The Role of Cost-Effectiveness Analysis
Economic analysis has played a vital role in shaping health policy and securing investments for viral hepatitis elimination. In partnership with the WHO, we calculated what it would cost to eliminate hepatitis B and C in 67 high prevalence countries if treatment were included as part of Universal Health Coverage, a package of essential services that everyone has access to testing and treatment without incurring financial hardship. We assumed all the countries have access to testing and optimal drug procurement cost (US$30 per year for tenofovir, US$20 per year for disease monitoring, and US$ 20 per year for annual HBV DNA test). We estimated that the cost of long-term hepatitis B monitoring, and treatment is US$25.6 billion.
About 96% of hepatitis B cases are in low- and middle-income countries, with the highest burden in Africa and the Western Pacific. For example, China has nearly 90 million people living with HBV. Our cost-effectiveness study comparing generic and brand antivirals in China was recognised by WHO and helped successfully negotiate lower drug prices for antivirals. Delays in scaling up treatment could have serious consequences. In our study, a one-year delay in reaching WHO’s 80% treatment target in China would lead to an additional 334,000 HBV-related deaths and US$55 billion in future healthcare costs. These analyses help inform policymakers and support evidence-based decision making.
Strengthening Health Technology Assessment in Low- and Middle-Income Countries
Building health technology assessment (HTA) capacity in low- and middle-income countries through education, better data systems, and integration into national health systems is essential. Engaging local stakeholders, developing local expertise, and improving data collection can help create sustainable HTA systems that support informed, equitable, and cost-effective healthcare resource allocation.
Focusing on the Burden of Delta Hepatitis
Hepatitis delta virus (HDV) is the most severe form of viral hepatitis, with high prevalence regions including Central and Western Africa, Central Asia, Mongolia, Pakistan, The Amazonian Basin in South America, Greenland, Pacific Islands such as Kiribati and Nauru, the Middle East, Eastern Europe and the Eastern Mediterranean. The best way to control HDV is through HBV prevention with vaccination. However, cost-effectiveness studies are needed to assess testing and treatment strategies, particularly in HBV-endemic areas.

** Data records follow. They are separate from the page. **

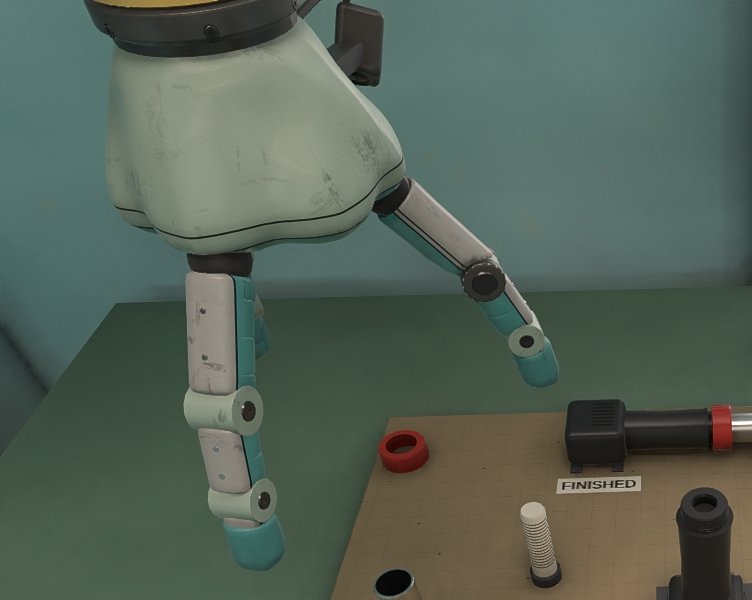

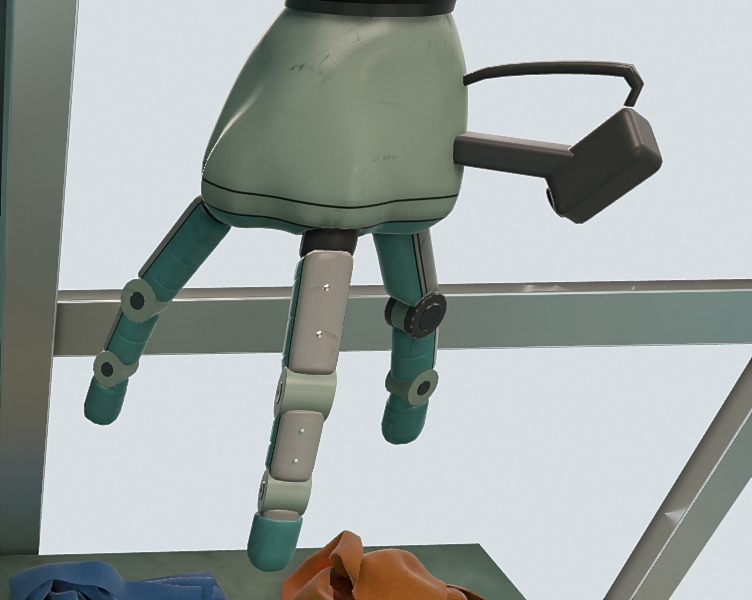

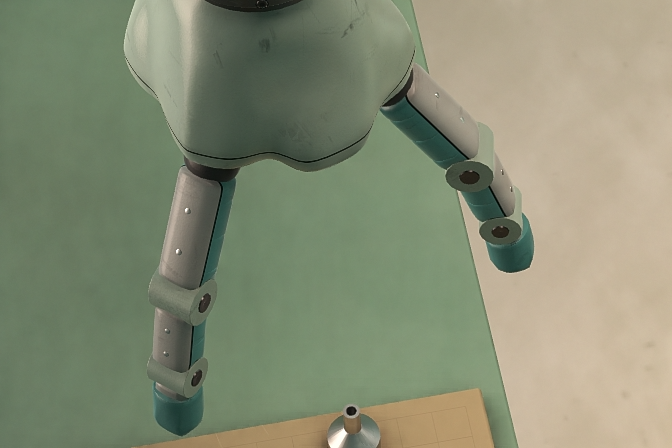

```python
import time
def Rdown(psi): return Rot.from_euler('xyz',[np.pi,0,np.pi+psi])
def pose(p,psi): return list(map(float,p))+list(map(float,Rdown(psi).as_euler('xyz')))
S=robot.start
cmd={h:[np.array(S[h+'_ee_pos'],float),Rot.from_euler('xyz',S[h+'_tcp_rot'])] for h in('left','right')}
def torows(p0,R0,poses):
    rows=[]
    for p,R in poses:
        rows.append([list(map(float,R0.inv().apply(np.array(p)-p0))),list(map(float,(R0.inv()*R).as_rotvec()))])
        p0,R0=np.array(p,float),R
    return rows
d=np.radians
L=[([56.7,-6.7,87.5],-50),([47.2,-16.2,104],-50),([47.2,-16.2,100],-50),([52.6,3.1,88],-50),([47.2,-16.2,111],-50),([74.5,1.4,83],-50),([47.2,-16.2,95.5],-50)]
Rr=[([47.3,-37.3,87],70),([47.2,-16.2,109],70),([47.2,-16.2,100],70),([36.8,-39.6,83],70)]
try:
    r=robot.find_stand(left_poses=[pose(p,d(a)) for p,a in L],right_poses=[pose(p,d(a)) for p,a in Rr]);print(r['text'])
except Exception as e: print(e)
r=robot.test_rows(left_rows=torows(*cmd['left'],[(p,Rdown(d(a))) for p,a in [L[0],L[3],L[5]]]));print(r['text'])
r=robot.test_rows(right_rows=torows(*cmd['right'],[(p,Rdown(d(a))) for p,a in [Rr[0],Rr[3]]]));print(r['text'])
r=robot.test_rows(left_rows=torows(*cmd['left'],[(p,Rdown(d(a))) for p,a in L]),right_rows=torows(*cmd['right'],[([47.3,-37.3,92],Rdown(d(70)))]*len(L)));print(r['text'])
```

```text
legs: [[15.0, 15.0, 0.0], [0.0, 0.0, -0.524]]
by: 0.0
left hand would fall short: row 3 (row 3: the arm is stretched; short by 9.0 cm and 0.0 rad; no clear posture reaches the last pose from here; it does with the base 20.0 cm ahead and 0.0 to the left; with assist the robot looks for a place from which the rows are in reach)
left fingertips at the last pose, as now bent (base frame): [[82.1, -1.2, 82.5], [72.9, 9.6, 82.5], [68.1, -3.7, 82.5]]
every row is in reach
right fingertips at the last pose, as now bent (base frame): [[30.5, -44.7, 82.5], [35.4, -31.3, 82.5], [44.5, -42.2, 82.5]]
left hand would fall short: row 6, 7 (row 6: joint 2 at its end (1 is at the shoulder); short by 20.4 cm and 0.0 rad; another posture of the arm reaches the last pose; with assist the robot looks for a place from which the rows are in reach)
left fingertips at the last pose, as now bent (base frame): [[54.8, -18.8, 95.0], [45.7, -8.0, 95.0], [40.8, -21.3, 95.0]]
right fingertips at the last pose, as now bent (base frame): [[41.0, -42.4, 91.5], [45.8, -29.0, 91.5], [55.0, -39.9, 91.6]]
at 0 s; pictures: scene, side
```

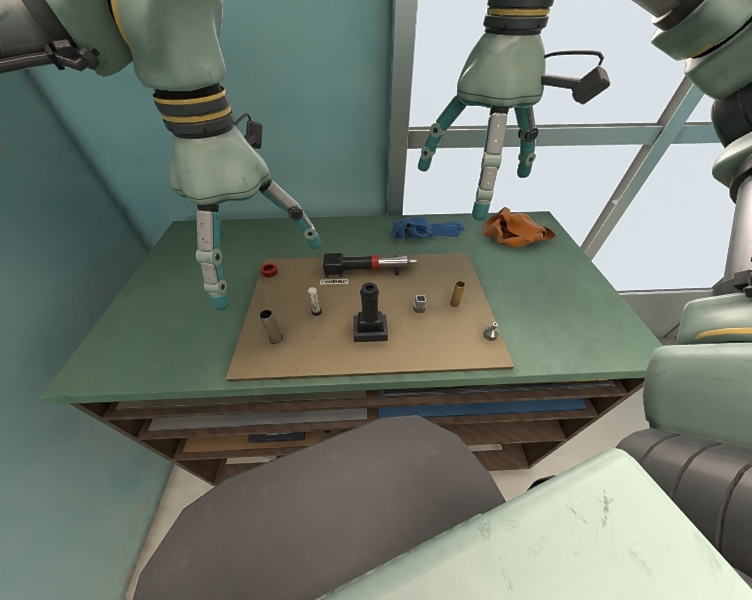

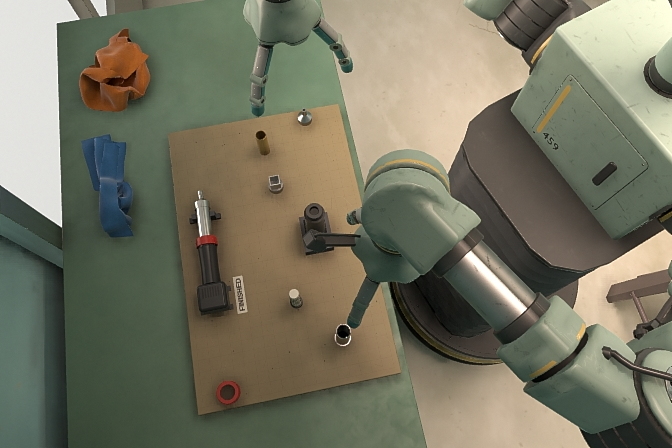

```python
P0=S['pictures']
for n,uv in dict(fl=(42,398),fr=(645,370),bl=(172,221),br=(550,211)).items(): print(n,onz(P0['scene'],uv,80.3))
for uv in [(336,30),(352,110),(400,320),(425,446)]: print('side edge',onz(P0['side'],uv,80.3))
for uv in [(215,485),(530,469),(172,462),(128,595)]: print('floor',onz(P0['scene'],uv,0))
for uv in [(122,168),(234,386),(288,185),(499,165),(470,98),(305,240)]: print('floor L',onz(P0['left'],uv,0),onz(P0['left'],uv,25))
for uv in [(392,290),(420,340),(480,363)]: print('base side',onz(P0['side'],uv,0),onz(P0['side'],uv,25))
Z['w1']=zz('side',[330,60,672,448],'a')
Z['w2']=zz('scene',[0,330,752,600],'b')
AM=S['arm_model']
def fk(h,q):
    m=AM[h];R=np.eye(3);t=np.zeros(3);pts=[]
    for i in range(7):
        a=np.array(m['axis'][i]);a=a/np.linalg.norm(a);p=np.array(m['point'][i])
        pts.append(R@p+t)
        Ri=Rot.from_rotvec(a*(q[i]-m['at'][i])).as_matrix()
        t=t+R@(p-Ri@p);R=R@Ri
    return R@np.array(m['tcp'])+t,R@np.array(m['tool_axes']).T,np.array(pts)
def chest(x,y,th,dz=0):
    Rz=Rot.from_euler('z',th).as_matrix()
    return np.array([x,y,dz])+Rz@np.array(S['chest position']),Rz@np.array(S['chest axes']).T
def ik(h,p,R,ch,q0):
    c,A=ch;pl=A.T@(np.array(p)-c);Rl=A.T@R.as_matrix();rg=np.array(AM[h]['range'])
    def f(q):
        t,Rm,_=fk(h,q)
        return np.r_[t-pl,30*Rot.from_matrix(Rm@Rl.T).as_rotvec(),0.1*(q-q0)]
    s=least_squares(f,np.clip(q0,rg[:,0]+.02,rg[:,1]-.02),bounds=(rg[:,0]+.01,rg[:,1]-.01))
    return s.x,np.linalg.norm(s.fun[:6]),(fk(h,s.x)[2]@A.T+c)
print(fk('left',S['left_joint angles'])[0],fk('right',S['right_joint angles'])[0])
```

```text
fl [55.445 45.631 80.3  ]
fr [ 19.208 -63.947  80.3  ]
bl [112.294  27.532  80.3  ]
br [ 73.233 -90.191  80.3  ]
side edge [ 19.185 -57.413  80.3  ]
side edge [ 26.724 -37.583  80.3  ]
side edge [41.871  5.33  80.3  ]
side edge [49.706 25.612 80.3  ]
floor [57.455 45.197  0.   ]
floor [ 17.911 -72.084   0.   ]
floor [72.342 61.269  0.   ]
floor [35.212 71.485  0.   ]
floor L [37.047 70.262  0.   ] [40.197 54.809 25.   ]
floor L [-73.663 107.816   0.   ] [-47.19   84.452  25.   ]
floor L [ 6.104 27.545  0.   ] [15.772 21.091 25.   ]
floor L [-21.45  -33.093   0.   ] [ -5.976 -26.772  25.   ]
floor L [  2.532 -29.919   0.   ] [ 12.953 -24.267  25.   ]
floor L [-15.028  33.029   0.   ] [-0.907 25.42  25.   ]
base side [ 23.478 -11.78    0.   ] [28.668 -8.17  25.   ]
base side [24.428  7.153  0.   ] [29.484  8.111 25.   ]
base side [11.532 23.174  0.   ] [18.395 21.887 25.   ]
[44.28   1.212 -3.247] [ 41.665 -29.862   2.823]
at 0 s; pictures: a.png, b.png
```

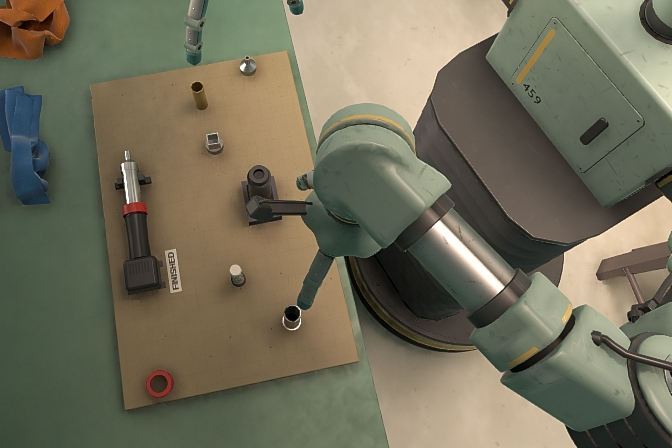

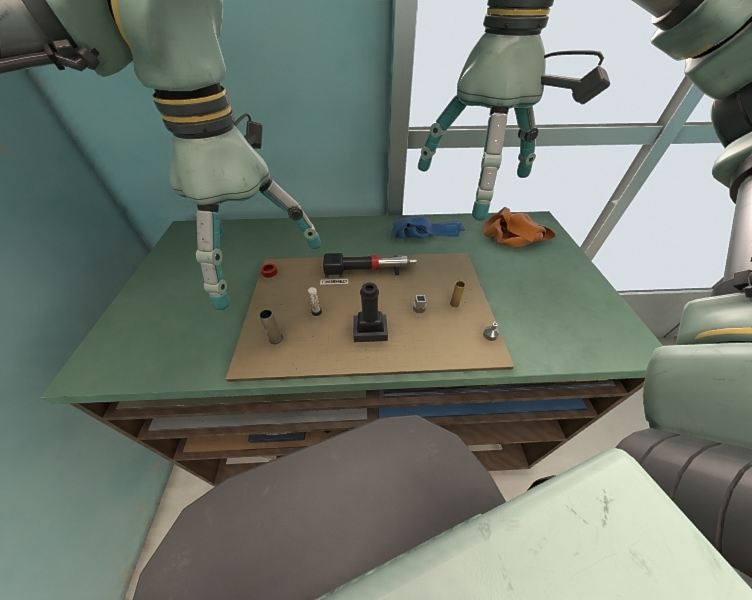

Türkiye is one such endemic region for HDV. Together with my colleagues from Koç University School of Medicine, we conducted a meta-analysis to estimate the region specific HDV prevalence in Türkiye. Our study estimated that the prevalence among outpatient clinic HBV patients in Wester, Central, and Eastern Türkiye ranges from 2.1%-9.8%. One might assume that HDV is more readily diagnosed in a country like Türkiye, where the virus is endemic, however, there has been limited investigation into whether appropriate diagnostic protocols are consistently followed across different regions and types of healthcare institutes. In collaboration with many regional stakeholders, we are now conducting a study to assess adherence to recommended HDV testing practices in Türkiye. This research will help us understand gaps in HDV diagnosis and inform the development of cost-effectiveness models for universal HDV testing among HBV-infected individuals.